Not only does Gunneng show us a new image of the war by focusing on the women’s situation. She is also trying to show the German soldiers in a new light. She brings forward how the situation does not appear only in black and white, and that there are traces of compassion everywhere, in spite of the seemingly hopelessness. In the title work (Com)passion Gunneng has put together objects and photos. The work consists of three parts. The first, Bon bon, is made up of a photo of German soldiers marching in Djupvik. The image has been transferred onto a large, light textile hanging from the ceiling. Since the image is suspended in the middle of the room, an not on a wall, it enters the viewer’s reality. At the same time the thin, transparent fabric transforms the hard reality into something fragile and soft. In many ways it contrasts the brutality of the barbed wire that Gunneng has found in Djupvik, and which is placed underneath the image. The German soldiers were not brutes, the title claims. They gave sweets to the children, an unexpected luxury in wartime. This ambivalence marks the whole of Gunneng’s project. The good in the bad. Humanity in an inhumane situation.

We see signs of compassion in another part of the work: They needed it more than you did. Again we see an installation made of an image transferred on a textile hanging from the ceiling, plus a readymade on the floor. The photo shows villagers at the time of the war. The readymade is a kettle on a tablecloth made of handmade paper. The title was uttered by Gunneng’s grandmother.

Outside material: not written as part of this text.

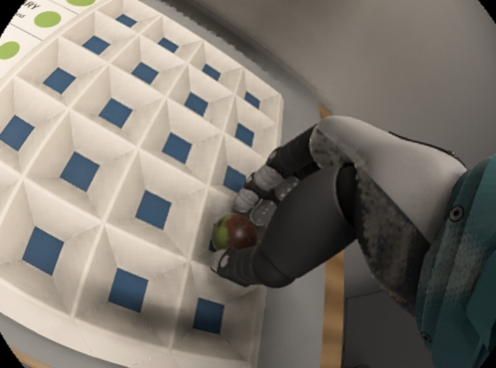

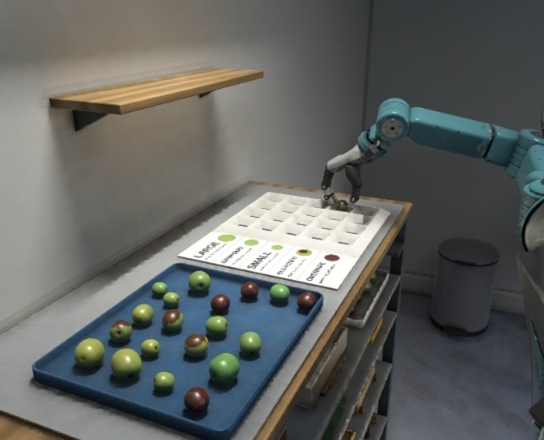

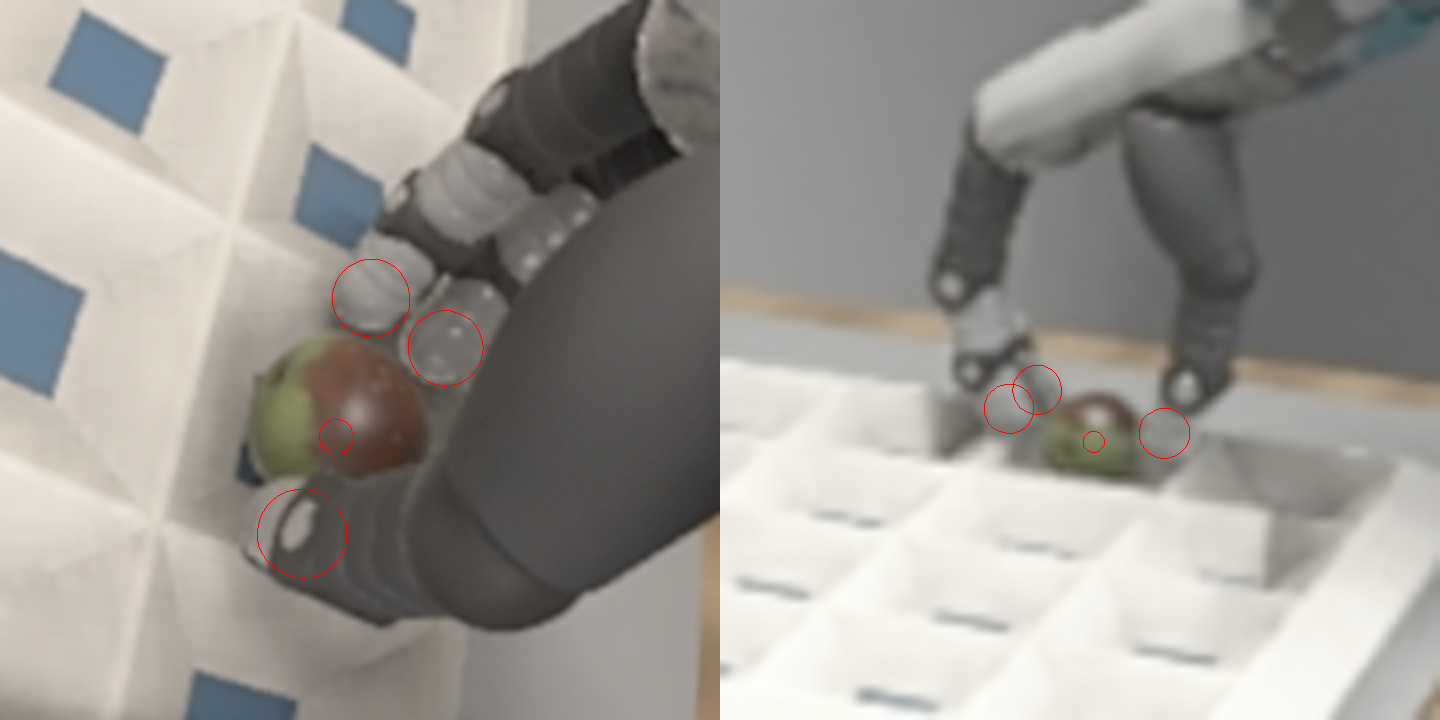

The Russian prisoners had stolen cream from the family. Even though the locals had a difficult time, they knew the Russians were worse off.

The combination of real objects and photos raise interesting questions around the subject of authenticity. The photography has been considered a witness of truth. Especially the kind of documentary photos Gunneng has put to use. In this context the found objects are superior to the photos in terms of authenticity. Here, the reality of the past is literally brought into the space of the gallery. It is as if the artist insists that this has actually happened. As if we didn’t know. By bringing up the story of Djupvik, it is as though Gunneng is bringing up a trauma. Not a trauma experienced by her. Rather the trauma of the village. Gunneng has told of how many people refused to speak of the events of the war. It was hard to make them open up. In this way the artist becomes a kind of therapist to the village. She unearths old memories and displays them. Freud described trauma as being two-part, where the original, suppressed childhood trauma could only be comprehended and accessed through a similar trauma experienced as an adult. Even if we, in Norway, have not experienced war close at hand since the second world war, an obvious interpretation of Gunneng’s preoccupation with war and compassion is not only as a historical comment, but also a current commentary to a world where war crimes fill the headlines. For the trauma is universal. It is human. Maybe that is why this aforementioned calm descends. Does compassion exist out there, after all?

Torill Østby Haaland has a masters degree in Art History from the University of Oslo. She is working with the teaching of art, and as an art critic.